So the renewed commitment to borrowing is a signal that the state governments are behaving the way they should act. The lack of attention paid to essential infrastructure including public hospitals, public schools; public transport; mental health and disability services; water and the environment has created a state of crisis.
Why have they waited so long to realise that state budget deficits funded by debt provides public infrastructure and services which generate enduring benefits beyond immediate users? This enhances productivity and economic growth and creates new employment and apprenticeships.
Government inaction has seen the mentally ill receiving treatment in prison because of a lack of crisis and community care. It has forced young people with brain injuries to live in Commonwealth nursing homes because of a lack of supported state accommodation. The public transport systems are in chaos. Our public schools fail to provide safe and stimulating learning environments for our kids.

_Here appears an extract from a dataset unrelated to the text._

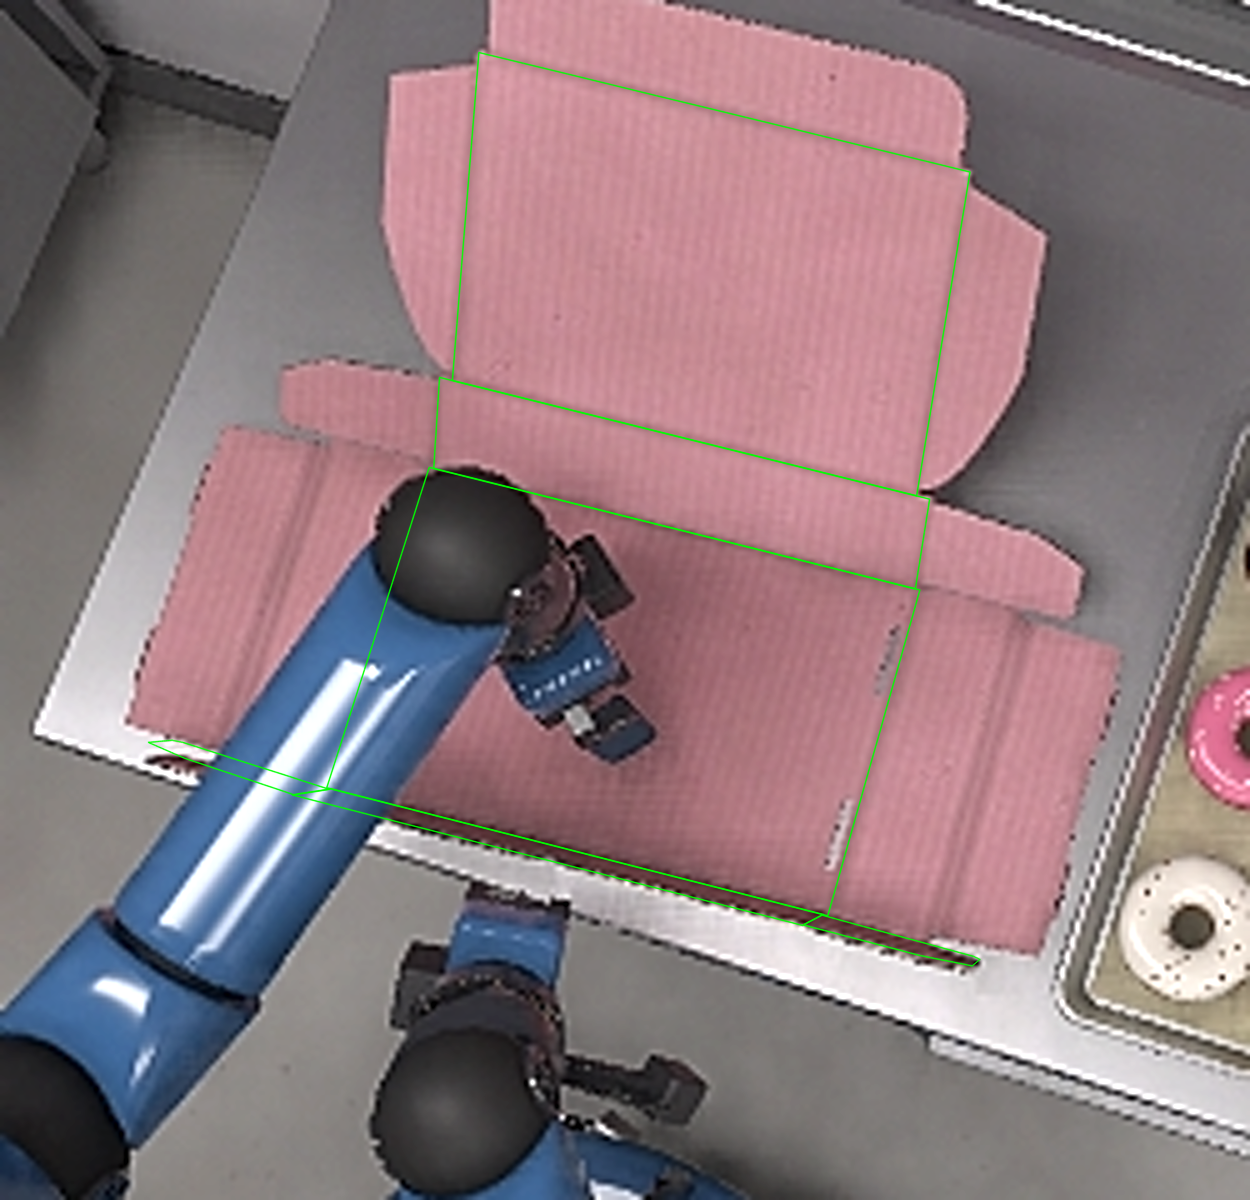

Does the private sector get squeezed by state borrowing?
Short answer: No!
The Australian article claims that:
The burgeoning public debt levels have sparked warnings about higher interest rates as the private sector competes for funding as the economy gathers pace.
Australian Chamber of Commerce and Industry director of economics and industry policy Greg Evans pointed to International Monetary Fund research that found rising public debt levels could lead to interest rate rises.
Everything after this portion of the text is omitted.